Conclusions: Our results showed that greater adherence to MEDLIFE reduced the risk of subsequent MetS development and increased the likelihood of reversing preexisting MetS among patients with CHD at baseline.

About Heart Disease and Metabolic Syndrome

In the US, you’re most likely to hear the term coronary artery disease, or CAD, though it is also referred to as coronary heart disease, according to the CDC. By either name, the condition is caused by the buildup of plaque (cholesterol and other substances) in the walls of the coronary arteries, those that supply blood to the heart and other parts of the body. This causes the arteries to narrow over time, partially or totally blocking blood flow. It’s especially dangerous because it can go undetected until it causes a heart attack.

The CDC estimates that about 1 in 20 adults age 20 and older have CAD. And CAD doesn’t discriminate: Heart disease is the leading causeof death for both men and women, including most racial and ethnic groups in the United States.

Metabolic syndrome is even more prevalent. About 1 in 3 American adults have it, according to the National Institutes of Health. It encompasses a constellation of factors: having a large waistline, high blood sugar, high blood pressure, high cholesterol, high triglycerides, and low HDL (or good) cholesterol. Having three or more of these factors leads to a metabolic syndrome diagnosis. 

Metabolic syndrome is a risk factor for heart disease. Since many people with heart disease also have metabolic syndrome, the ability to reverse it through the Mediterranean diet is extremely important.

An editorial published along with the study underlines the importance of the Mediterranean diet for everyone:

“Spain has a proud tradition of nutrition research in the cardiovascular field. The primary preventive PREDIMED study clearly shows the health benefits of professional dietary intervention for individuals with high cardiometabolic risk. The secondary preventive CORDIOPREV study also contributes with important new knowledge about the role of lifestyle, including nutrition, for the prognosis of coronary heart disease. The present study focuses on the role of an overall healthy lifestyle on the prevention and treatment of the metabolic syndrome. Still, the two studies provide complementary knowledge on the health benefits of traditional Mediterranean food. It is important to emphasize that this food pattern is a good model for healthy eating according to the current knowledge. 

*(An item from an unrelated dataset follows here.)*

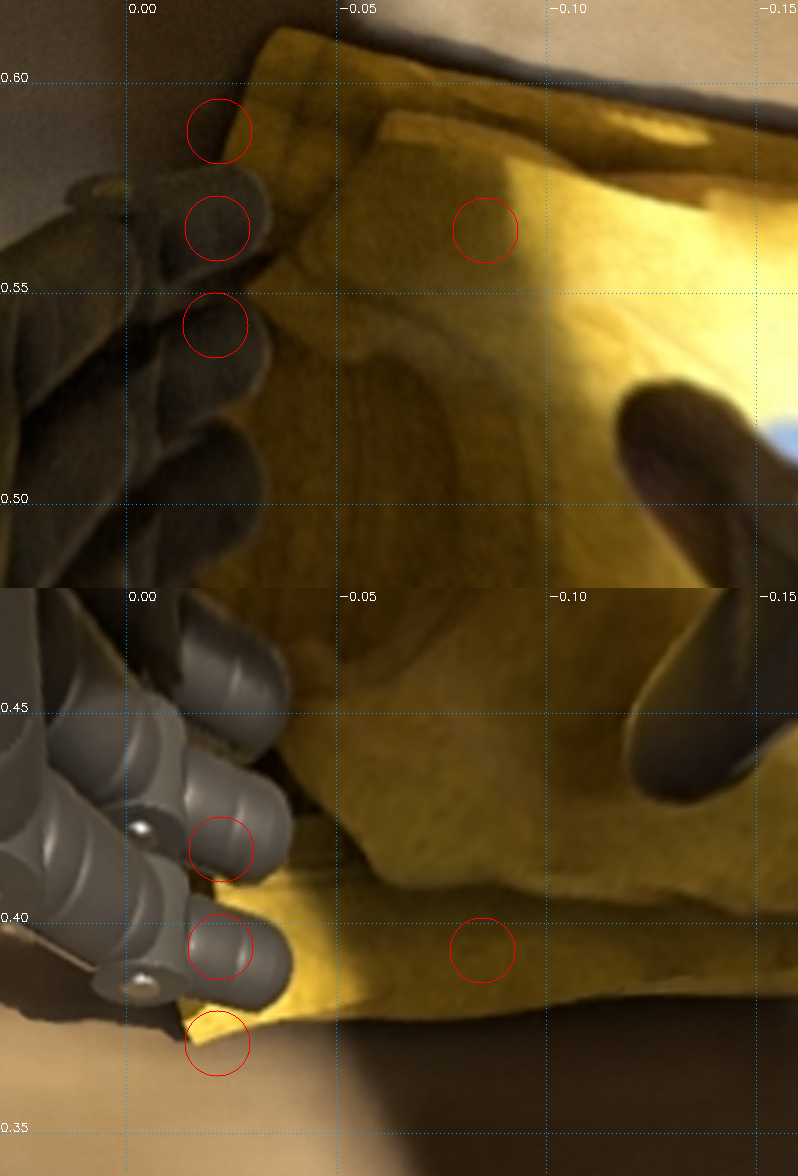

“The results from the present CORDIOPREV study are indeed clinically relevant. In recent decades, lifestyle and risk factor patterns in the population as a whole, as well as in patients with coronary heart disease, have changed. The prevalence of the metabolic syndrome is increasing in all parts of the population, especially in at-risk individuals with coronary heart disease because such patients today are often sedentary and have abdominal obesity. The metabolic syndrome is—beyond an increased risk of cardiovascular diseases—also linked to an increased risk of cancer, cognitive impairment, and inflammatory diseases, as well as low quality of life.

“Perhaps, we are approaching the limit for what is achievable by pharmacological treatment alone. Instead, an increased investment in lifestyle might be required to further improve the prognosis for people with coronary heart disease. The important data from the Spanish CORDIOPREV study underline that lifestyle interventions, including dietary changes, are still underused in modern healthcare. This study indicates that much health remains to be gained.”